Hobsbawm melihat nasionalisme sebagai ideologi tanpa realitas.Realitas bangsa sedikit berhubungan dengan teori nasionalisme. Hobsbawm pertama-tama menjelaskan  bahasa kesatuan yang menjadi dasar nasionalisme pada mulanya adalah mitos, karena lahir dari homogenisasi yang dipaksakan.Â
Misalnya, laporan Abbe Gregoire tahun 1794 tentang keadaan bahasa Prancis di Prancis menyimpulkan  hampir satu dari lima orang Prancis memiliki pengetahuan aktif dan pasif tentang bahasa nasional seperti yang dipraktikkan di Konvensi dan di masyarakat Paris. Pada tahun 1860, hanya satu dari empat puluh orang Italia yang berbicara bahasa Italia "murni" saat ini. Dengan demikian Hobsbawm menunjukkan  nasionalisme sebenarnya berhubungan dengan tingkat abstraksi yang tidak sesuai dengan kenyataan hidup rakyat. Hanya ada, untuk yang satu ini, negara-negara kecil ("provinsi") sering dihubungkan oleh agama yang sama.

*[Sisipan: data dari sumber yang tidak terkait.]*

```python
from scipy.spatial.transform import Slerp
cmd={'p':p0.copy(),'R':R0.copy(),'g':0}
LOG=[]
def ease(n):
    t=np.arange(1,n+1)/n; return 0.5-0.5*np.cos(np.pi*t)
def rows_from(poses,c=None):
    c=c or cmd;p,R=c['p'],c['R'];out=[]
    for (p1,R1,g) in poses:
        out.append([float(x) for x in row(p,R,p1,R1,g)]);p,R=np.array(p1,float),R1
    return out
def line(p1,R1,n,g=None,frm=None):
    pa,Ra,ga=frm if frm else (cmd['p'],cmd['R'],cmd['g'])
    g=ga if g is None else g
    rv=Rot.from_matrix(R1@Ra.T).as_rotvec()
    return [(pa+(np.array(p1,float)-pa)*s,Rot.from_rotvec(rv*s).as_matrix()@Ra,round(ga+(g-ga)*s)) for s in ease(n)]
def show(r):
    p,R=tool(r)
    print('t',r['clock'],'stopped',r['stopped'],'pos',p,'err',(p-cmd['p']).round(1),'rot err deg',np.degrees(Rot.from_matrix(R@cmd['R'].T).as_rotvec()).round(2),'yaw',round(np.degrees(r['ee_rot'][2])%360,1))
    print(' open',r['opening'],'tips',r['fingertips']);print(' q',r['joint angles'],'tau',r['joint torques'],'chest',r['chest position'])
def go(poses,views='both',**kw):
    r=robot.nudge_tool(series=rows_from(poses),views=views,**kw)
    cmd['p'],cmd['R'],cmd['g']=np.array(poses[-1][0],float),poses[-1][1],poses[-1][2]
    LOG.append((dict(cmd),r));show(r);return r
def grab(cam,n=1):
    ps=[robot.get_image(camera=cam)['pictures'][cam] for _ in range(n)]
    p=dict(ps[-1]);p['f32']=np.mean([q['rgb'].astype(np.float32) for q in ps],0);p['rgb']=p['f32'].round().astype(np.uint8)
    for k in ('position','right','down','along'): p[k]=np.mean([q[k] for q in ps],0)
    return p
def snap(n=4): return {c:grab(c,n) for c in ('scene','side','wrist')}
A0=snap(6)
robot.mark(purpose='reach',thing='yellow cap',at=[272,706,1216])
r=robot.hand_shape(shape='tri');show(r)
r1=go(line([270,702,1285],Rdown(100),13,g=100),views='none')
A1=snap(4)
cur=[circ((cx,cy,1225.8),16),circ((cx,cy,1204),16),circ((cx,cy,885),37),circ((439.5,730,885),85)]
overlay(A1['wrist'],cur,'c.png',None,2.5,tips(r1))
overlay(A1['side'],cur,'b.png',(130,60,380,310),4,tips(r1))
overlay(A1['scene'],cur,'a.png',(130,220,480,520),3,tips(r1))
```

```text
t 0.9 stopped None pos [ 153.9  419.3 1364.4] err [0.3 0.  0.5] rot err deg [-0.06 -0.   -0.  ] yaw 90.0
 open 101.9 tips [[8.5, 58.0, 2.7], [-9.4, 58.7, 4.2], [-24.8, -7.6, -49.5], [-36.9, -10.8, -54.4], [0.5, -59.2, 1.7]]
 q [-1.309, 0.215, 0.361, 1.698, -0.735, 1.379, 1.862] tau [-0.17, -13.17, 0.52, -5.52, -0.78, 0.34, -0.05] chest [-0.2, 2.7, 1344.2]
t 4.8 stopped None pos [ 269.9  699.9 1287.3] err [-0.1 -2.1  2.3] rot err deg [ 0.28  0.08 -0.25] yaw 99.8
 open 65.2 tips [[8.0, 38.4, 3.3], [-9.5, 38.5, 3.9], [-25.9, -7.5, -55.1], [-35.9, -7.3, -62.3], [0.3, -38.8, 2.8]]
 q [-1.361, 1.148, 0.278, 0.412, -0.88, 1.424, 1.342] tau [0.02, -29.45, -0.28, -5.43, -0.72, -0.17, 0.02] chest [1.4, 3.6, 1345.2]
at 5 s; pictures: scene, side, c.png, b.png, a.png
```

 Apakah itu "Rusia Suci" ortodoks atau Swiss di mana hanya sebuah kontrak yang menghubungkan kanton-kanton, negara tidak sesuai dengan realitas duniawi sehari-hari. Oleh karena itu Hobsbawm berpikir  nasionalisme melayani borjuasi untuk mempertahankan kelompok-kelompok pemersatu besar sebelum nasionalisme (seperti Kerajaan Prancis) setelah jatuhnya monarki hak ilahi. "Bukan bangsa, tulisnya, yang membentuk negara dan nasionalisme; justru sebaliknya" (Bangsa dan Nasionalisme).
Nasionalisme akhirnya diinstrumentasikan dalam perimbangan kekuasaan. Ketidakstabilan ide bangsa telah memungkinkan kekuatan yang berbeda untuk menjadikannya ideologi mereka pada momen sejarah yang berbeda. Oleh karena itu Hobsbawm memandang nasionalisme sebagai masalah bagi para aktor Sejarah, yang berjuang untuk memaksakan definisi mereka tentang bangsa. Mereka yang ingin menjadikannya alat dominasi borjuis mengalahkan mereka yang ingin menjadikannya alat emansipasi, bahkan revolusi.Â
Yang pertama telah berhasil menangkap ideologi bangsa berkat nasionalisme negara, dan mereka dengan terampil menguasai investasi emosional kolektifnya. Namun, bangsa borjuis memperlambat ekspansi kapitalisme internasional melalui penyatuan pasar; inilah mengapa komunitas fiktif yang diciptakan oleh borjuasi akhirnya diinvestasikan kembali oleh kehidupan nyata rakyat
"Dengan fakta menjadi 'rakyat', Hobsbawm menjelaskan, warga negara menjadi semacam komunitas, meskipun imajiner, dan anggotanya dengan demikian datang untuk mencari, dan karena itu menemukan diri mereka sendiri, hal-hal yang sama, tempat, praktik , pahlawan, kenangan, tanda dan simbol" (Nations et nationalisme). Tradisi nasional dengan demikian secara bertahap diciptakan untuk menciptakan komunitas imajiner yang seharusnya mewakili bangsa. Oleh karena itu, nasionalisme menjadi bentuk agama sekuler yang menjadi asal mula ritual dan praktik kolektif.
Citasi: E. J. Hobsbawm,. 2012,.Nations and Nationalism since 1780 Programme, Myth, Reality, 2nd Edition. Birkbeck College, University of London.